These results suggest that the recA-dependent deletion events stimulated by dnaB107 are only partially dependent on Exonuclease V (RecBCD), and they do not require the Holliday junction resolving activity of RuvC endonuclease. However, the inviability of the dnaB107 recB and dnaB107 ruvC strains suggests that, indeed, ExoV and RuvC play an important role in dnaB107 mutant survival. We conclude that dnaB107 may be creating an environment where stalled forks are broken and must be repaired to maintain the health of the strain, but in all likelihood RecBCD-mediated recombination is not the only pathway for elevated deletions in this mutant.
| DISCUSSION |
|---|
We have shown that a mutation within DnaB, the replication fork helicase of E. coli, stimulates RecA-dependent recombination between tandem repeats in a semidominant and allele-specific manner.

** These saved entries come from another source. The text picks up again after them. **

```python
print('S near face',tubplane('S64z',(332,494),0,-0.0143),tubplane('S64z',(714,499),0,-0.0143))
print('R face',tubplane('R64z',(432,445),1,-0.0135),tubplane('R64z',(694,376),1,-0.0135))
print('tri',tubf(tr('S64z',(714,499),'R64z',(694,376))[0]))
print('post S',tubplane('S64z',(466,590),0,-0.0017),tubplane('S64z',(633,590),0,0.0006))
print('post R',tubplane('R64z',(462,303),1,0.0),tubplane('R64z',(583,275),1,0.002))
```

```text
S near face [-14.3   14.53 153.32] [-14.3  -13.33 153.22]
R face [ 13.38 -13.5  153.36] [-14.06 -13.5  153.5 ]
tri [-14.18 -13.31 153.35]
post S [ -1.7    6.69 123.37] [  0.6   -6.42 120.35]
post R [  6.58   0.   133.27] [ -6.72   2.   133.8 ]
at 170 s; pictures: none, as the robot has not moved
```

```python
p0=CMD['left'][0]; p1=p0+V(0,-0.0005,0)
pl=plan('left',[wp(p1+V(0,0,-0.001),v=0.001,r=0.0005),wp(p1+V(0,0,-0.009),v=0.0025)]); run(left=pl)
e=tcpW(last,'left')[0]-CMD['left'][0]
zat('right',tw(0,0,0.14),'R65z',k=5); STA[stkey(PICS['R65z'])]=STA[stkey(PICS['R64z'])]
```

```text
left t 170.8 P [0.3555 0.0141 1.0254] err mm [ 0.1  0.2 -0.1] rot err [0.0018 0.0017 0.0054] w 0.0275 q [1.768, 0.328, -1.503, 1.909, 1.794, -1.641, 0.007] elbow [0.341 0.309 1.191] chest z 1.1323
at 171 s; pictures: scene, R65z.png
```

Aberrant replication in the presence of the mutant DnaB107 fork helicase may therefore initiate recombinational repair events that occasionally culminate in rearrangements between tandemly repeated sequences. This hyperrecombination phenotype conferred by dnaB107 provided us with a unique opportunity for genetic analysis to elucidate the mechanism of recombination within replication forks.
The most novel result of our analysis was the identification of the radC gene as essential for dnaB107-stimulated recombination between tandem repeats. The specific function of RadC in recombination and repair is unknown. There is only one allele of radC, which has been isolated as a mutation enhancing X-irradiation sensitivity (![]()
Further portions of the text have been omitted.